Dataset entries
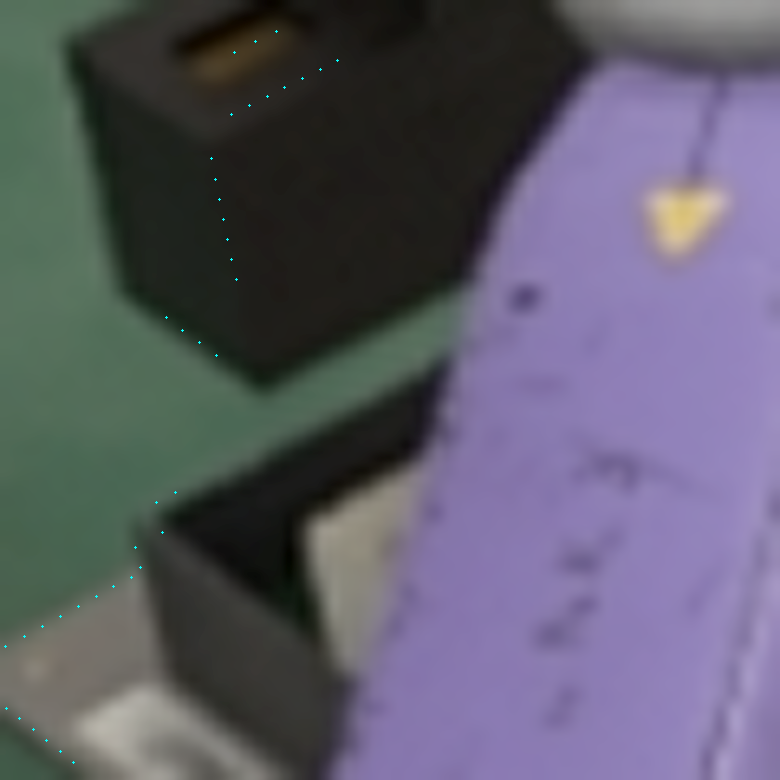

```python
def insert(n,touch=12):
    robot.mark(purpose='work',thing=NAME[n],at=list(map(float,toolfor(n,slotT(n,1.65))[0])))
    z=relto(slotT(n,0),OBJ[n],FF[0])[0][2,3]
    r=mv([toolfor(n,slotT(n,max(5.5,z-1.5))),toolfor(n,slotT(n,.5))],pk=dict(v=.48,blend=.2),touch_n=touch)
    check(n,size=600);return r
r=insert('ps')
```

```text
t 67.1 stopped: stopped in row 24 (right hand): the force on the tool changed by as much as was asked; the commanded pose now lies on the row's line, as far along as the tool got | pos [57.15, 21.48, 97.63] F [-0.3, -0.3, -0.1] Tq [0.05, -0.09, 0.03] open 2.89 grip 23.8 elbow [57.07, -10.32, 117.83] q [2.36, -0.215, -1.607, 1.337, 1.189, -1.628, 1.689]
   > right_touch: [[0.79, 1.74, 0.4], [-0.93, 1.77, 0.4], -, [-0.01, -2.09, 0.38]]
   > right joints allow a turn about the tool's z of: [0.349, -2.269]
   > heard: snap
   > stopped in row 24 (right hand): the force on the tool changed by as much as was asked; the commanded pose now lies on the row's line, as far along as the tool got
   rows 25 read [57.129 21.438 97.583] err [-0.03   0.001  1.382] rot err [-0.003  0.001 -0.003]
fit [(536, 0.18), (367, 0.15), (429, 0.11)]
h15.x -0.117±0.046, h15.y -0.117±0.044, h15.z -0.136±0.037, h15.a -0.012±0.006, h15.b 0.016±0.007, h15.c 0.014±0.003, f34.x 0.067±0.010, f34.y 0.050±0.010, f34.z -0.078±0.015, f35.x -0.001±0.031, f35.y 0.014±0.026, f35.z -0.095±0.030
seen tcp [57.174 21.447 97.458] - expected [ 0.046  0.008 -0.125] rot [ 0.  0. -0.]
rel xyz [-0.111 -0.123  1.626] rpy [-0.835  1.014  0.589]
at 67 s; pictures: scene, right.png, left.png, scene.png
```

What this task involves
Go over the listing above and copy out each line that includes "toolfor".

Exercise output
    robot.mark(purpose='work',thing=NAME[n],at=list(map(float,toolfor(n,slotT(n,1.65))[0])))
    r=mv([toolfor(n,slotT(n,max(5.5,z-1.5))),toolfor(n,slotT(n,.5))],pk=dict(v=.48,blend=.2),touch_n=touch)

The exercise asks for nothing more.